Анненков присмотрелся внимательнее. Молодой человек не двигался, не моргал. Пальцы рук, опущенные вдоль тела, напряжённо распрямились. Такая поза бывает у тех, кто не защищается не из доверия, а потому что не видит в этом смысла. Он стоял, словно гость на собственной свадьбе, которому забыли вручить программку.

Интуиция подала сигнал. Неявный – лишь лёгкий холодок внутри. Поведение Павла казалось отрешённым настолько, что любое движение выглядело бы нарушением внутреннего приказа о безмолвии. Анненков знал: в подобных случаях внутренняя буря либо только начиналась, либо давно закончилась – и тогда наступало опасное спокойствие.

Невдалеке мелькнула знакомая фигура – строгий тёмно—синий костюм, волосы цвета стали, походка человека, привыкшего всюду быть вовремя. Милена Робертовна, экономка дома, двигалась быстро и уверенно. В ней не ощущалось служебной формальности; скорее – строгая внутренняя система координат, выстроенная годами безукоризненного подчинения порядку и ответственности. Она старалась не привлекать внимания, но именно эта подчёркнутая осторожность делала её заметной.

Следователь отметил её отчуждённый взгляд, настороженно отведённый в сторону, будто опасаясь вопроса. Милена Робертовна не задерживалась рядом ни с кем, не произносила ни слова. Не скрывалась, но и не участвовала.

Анненков мысленно сделал пометку: холодная, молчаливая, слишком собранная и отстранённая – не столько дистанцией, сколько ощущением того, что она находится в другом времени, где всё уже свершилось, и осталось только ждать, пока остальные догонят.
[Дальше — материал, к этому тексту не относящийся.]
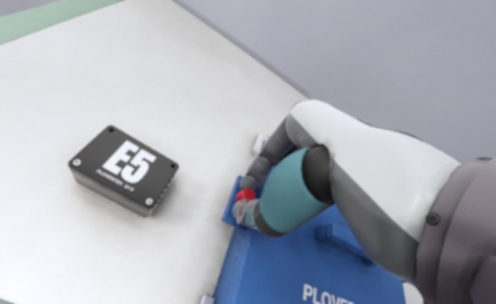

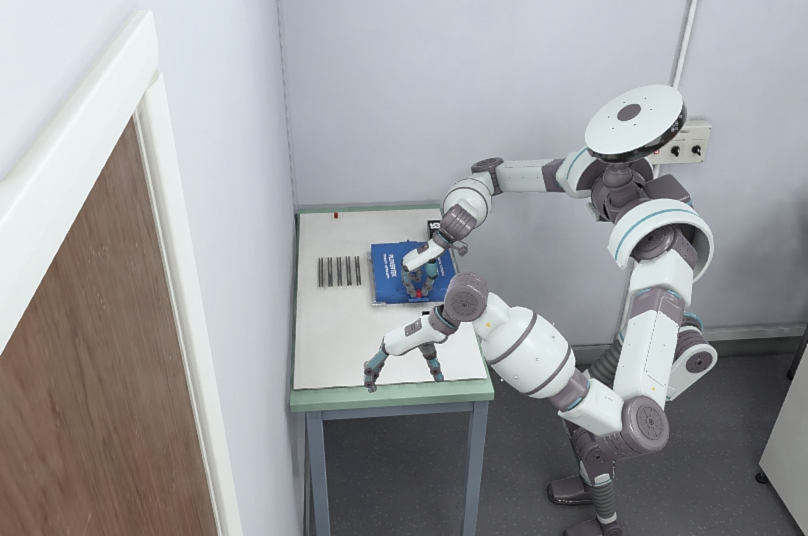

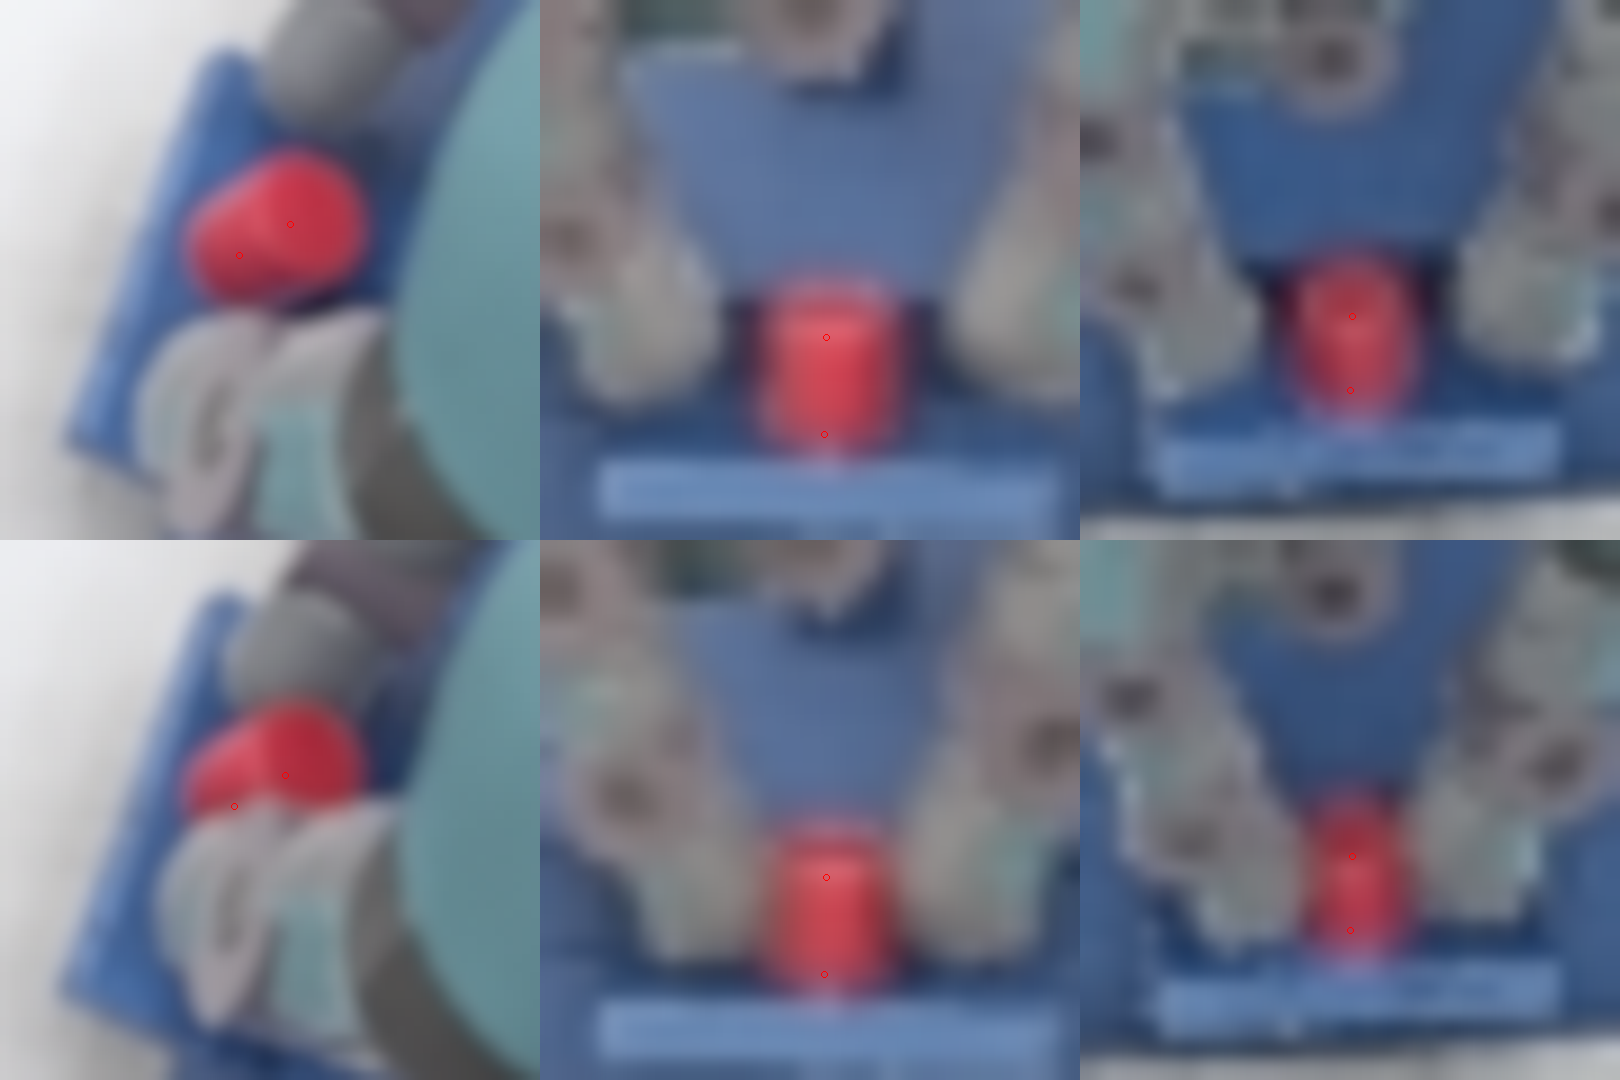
Он не стал её окликать – момент был преждевременным, а преждевременность всегда ведёт к пустоте. Лучше дать человеку проявить себя не в словах, а в поведении.

Наклонившись к Сиротину, Анненков тихо произнёс:

– Всех. По списку. И персонал тоже. Порядок, нейтралитет, никакой разницы между профессором и официантом. Начинайте с тех, кто был рядом с девушкой в последние часы.

Сиротин коротко кивнул, не задавая уточняющих вопросов. Он прекрасно понимал, что распоряжение Анненкова – не формальность, а начало настоящей работы.